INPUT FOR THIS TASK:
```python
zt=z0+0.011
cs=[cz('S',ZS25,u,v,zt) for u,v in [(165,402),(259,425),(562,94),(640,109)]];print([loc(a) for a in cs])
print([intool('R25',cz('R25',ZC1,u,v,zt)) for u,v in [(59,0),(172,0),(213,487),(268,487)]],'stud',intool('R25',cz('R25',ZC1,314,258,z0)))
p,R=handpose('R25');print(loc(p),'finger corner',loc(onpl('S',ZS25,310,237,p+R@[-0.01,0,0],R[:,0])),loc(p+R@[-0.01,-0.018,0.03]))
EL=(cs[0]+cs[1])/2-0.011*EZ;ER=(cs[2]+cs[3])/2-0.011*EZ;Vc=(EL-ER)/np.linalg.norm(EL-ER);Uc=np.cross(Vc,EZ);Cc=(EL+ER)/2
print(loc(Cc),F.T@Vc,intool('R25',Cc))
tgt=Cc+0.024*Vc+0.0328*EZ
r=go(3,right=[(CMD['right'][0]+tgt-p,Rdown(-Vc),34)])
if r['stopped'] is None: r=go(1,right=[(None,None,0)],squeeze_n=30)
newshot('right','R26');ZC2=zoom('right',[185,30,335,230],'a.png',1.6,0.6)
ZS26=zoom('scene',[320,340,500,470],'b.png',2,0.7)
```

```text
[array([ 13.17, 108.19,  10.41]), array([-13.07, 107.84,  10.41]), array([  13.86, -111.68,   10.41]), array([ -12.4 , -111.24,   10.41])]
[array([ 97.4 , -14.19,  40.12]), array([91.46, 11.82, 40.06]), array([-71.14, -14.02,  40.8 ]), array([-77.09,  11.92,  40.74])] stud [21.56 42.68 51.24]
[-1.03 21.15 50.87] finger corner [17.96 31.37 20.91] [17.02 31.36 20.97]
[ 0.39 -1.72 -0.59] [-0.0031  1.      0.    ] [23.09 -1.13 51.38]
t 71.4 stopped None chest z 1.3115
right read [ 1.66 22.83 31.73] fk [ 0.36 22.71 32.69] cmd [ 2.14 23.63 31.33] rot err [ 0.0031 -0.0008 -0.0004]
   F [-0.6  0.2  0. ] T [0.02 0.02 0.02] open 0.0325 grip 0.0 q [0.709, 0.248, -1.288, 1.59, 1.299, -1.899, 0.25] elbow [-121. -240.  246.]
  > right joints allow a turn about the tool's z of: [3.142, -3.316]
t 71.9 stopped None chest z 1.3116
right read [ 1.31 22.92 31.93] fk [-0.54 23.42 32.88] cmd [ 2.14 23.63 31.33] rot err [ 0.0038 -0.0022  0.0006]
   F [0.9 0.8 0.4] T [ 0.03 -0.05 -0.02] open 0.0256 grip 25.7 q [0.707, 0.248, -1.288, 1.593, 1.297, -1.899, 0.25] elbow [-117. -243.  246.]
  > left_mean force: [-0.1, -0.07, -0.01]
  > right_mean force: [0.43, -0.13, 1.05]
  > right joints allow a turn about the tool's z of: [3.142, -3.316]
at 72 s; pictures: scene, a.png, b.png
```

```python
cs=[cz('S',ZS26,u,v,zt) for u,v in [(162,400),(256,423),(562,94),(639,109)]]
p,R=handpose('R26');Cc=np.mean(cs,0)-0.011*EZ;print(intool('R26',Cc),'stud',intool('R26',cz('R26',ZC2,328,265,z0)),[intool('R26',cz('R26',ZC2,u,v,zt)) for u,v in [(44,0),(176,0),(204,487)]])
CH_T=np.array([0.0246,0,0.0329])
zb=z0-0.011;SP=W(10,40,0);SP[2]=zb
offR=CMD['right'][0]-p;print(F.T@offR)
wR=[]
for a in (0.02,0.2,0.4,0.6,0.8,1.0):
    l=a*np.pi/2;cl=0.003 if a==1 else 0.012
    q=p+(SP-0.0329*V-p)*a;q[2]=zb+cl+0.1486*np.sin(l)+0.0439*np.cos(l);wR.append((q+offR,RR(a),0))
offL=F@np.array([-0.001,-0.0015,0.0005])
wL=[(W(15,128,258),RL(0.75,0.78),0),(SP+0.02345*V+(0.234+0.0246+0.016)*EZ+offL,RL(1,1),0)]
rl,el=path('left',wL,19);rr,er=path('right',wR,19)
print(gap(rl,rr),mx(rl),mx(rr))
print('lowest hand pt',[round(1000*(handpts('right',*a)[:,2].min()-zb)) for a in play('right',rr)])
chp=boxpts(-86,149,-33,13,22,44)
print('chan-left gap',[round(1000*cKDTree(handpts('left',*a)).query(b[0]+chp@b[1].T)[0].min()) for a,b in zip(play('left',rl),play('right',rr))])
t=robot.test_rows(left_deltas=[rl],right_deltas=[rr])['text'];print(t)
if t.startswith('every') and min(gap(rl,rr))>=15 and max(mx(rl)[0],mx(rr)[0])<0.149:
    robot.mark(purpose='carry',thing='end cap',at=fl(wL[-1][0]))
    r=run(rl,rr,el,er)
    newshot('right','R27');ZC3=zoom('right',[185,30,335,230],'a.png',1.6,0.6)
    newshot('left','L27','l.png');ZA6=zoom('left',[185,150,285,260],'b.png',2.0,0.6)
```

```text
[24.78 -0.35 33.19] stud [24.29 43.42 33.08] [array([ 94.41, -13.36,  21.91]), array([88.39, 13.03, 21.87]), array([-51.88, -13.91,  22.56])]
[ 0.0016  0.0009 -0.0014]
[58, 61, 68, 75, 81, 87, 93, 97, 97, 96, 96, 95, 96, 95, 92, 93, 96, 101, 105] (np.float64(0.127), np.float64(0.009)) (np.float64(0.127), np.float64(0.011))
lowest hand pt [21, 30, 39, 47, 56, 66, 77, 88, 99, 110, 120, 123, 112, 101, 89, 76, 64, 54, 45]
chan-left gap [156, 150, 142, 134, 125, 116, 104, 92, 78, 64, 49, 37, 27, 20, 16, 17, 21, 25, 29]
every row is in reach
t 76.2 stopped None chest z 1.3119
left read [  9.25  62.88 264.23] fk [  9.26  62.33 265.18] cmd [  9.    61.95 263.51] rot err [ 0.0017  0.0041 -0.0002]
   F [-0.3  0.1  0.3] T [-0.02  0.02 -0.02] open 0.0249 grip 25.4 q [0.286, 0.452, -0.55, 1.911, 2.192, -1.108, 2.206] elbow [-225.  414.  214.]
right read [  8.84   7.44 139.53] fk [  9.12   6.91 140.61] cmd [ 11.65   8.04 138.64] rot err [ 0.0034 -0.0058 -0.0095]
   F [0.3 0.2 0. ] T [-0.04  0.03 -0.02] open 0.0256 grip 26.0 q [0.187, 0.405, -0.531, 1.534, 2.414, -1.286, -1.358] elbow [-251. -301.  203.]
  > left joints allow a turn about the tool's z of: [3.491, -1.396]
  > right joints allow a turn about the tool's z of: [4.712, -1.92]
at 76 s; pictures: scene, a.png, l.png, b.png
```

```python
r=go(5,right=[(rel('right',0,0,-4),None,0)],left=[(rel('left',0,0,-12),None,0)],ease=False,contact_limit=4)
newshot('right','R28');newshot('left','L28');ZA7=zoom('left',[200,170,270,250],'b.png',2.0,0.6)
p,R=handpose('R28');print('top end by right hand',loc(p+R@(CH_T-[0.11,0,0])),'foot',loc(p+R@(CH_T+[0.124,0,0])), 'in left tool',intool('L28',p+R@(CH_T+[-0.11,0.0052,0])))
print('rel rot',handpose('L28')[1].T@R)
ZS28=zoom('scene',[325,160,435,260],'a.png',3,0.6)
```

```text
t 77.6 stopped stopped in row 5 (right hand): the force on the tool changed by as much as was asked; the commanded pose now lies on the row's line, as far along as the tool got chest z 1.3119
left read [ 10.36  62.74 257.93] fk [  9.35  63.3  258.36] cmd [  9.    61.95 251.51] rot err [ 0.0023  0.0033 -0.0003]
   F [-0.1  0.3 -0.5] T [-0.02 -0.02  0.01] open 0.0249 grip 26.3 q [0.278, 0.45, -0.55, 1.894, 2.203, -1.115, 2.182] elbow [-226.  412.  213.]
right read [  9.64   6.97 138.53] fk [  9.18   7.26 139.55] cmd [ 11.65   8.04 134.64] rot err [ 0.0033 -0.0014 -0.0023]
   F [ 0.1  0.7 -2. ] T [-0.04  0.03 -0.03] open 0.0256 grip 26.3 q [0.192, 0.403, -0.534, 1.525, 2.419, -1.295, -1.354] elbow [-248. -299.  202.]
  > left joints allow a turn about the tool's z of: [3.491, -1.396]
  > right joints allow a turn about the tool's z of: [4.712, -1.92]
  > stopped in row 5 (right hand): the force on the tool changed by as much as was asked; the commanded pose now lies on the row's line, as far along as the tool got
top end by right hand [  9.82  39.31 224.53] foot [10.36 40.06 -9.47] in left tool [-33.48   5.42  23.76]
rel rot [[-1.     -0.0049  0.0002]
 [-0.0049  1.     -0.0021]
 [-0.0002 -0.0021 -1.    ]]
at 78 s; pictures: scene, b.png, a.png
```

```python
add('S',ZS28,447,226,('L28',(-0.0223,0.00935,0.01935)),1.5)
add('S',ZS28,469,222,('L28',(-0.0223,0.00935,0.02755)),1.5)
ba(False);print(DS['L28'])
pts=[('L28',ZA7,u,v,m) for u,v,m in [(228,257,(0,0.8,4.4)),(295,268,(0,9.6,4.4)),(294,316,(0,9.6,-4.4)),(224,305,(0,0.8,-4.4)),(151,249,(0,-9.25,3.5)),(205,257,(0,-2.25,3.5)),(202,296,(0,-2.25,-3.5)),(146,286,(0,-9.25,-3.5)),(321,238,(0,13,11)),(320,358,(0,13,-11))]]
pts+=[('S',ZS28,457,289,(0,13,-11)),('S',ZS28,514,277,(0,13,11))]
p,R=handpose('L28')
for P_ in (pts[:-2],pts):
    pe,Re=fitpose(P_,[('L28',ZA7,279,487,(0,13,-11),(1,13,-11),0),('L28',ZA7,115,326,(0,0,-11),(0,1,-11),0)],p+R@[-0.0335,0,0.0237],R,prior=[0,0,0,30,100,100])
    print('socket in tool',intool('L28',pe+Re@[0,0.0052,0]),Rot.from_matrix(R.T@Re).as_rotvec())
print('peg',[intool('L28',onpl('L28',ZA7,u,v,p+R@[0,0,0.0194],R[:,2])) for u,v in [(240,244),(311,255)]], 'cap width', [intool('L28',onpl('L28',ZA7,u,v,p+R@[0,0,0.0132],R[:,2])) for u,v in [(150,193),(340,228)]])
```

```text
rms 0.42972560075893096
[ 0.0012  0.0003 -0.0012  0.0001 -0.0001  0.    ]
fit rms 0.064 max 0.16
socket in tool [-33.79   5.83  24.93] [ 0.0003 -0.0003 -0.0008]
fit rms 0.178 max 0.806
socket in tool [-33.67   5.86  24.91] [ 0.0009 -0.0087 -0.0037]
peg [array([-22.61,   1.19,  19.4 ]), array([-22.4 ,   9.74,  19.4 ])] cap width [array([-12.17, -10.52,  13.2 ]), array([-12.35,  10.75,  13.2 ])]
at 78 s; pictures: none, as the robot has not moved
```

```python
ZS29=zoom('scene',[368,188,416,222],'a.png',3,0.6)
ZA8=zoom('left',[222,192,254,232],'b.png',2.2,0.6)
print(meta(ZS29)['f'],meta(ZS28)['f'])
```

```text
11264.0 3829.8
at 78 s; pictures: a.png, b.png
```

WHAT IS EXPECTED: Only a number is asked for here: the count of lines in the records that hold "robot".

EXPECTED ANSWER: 3